My site has the option of video uploading (in flv or mp4 format. Admin will upload them) and users can view the course videos online (using flowplayer) once they pay some amount.
But what i observed is that the users can download those videos using tools like Freecorder.
I dont want this to happen, because videos have restrictive access and only for a particular period of time (till the user's membership expires).
So how can i prevent the user from being able to download the videos in my site ?
The fundamental law of video distribution is very similar to the fundamental law of software licensing. It goes something like this: Once you put your video on a screen you don't control, you don't have control over distribution of your video any more.
Even if you could stop them from downloading the file, you can't stop them from hooking a VCR to their video card and re-recording it.
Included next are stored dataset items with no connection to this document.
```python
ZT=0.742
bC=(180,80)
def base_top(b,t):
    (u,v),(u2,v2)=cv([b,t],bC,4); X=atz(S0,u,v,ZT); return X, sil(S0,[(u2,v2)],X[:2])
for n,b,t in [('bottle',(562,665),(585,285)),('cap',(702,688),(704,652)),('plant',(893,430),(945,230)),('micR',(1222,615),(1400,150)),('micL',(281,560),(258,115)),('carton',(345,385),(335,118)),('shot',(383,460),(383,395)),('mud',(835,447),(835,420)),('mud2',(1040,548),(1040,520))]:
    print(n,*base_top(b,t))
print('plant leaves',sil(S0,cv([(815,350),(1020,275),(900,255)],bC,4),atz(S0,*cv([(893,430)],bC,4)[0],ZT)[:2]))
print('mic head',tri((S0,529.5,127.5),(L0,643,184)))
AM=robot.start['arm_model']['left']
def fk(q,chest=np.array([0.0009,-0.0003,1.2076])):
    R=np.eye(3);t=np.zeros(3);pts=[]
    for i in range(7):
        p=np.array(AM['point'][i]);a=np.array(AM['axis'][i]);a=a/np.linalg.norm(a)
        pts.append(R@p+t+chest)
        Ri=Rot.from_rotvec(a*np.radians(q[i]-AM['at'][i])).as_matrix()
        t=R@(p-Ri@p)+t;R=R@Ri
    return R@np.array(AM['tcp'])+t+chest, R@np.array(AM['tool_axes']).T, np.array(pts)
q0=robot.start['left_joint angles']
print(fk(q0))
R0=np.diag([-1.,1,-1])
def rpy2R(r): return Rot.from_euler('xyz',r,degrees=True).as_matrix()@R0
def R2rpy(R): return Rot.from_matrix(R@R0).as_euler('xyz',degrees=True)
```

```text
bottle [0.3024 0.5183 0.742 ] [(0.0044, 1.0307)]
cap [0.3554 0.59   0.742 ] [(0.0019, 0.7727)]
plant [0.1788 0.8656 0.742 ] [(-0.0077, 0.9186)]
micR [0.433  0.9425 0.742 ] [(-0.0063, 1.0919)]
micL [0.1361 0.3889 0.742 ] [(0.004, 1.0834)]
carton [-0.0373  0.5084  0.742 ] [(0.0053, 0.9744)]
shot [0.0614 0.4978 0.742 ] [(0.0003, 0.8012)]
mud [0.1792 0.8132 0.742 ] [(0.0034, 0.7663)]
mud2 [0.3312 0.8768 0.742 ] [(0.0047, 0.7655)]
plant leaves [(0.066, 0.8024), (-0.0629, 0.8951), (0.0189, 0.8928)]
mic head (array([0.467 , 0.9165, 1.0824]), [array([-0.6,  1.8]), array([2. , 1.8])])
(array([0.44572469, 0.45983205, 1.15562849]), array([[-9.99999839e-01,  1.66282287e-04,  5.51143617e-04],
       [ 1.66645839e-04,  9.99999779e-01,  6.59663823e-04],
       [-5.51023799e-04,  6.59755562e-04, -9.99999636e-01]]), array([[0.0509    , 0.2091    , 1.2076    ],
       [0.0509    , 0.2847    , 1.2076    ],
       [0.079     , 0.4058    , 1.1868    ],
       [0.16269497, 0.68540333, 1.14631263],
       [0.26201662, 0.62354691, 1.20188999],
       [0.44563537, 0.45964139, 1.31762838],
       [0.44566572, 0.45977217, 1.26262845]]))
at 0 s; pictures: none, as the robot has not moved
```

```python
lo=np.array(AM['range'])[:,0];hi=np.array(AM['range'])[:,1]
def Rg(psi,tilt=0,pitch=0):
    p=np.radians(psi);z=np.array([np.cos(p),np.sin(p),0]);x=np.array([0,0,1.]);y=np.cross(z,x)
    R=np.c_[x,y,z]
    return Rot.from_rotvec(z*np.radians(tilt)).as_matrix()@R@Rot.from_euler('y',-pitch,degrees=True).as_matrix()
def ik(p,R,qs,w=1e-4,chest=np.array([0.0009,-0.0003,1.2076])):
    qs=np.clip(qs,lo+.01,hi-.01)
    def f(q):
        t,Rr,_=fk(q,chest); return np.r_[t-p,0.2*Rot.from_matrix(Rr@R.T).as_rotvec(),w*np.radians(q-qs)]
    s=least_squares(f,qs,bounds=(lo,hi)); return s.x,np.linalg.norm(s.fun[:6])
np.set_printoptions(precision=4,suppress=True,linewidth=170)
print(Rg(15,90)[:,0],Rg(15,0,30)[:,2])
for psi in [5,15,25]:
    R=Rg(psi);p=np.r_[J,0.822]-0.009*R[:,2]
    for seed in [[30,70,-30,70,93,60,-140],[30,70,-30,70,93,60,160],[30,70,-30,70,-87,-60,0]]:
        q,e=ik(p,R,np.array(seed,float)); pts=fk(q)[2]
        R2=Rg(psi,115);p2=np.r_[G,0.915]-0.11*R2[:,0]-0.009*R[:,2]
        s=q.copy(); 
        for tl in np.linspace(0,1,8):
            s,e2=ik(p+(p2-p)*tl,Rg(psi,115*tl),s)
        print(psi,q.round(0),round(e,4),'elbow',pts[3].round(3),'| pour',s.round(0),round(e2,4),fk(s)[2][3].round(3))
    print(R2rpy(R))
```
Even if you use some protected-path technology to stop that, you can't stop them from pointing a camcorder at the screen.
If you want to keep your videos under wraps, you need to show them in a theater under your control on screens you control, and have someone watching the audience for video recording equipment. Nothing else is going to have more than a very slight slowing effect on re-distribution.
This post is old but what I have done to prevent some types of copying is store the movies in a database and add an expiration and a username and password to the page that send them to the screen.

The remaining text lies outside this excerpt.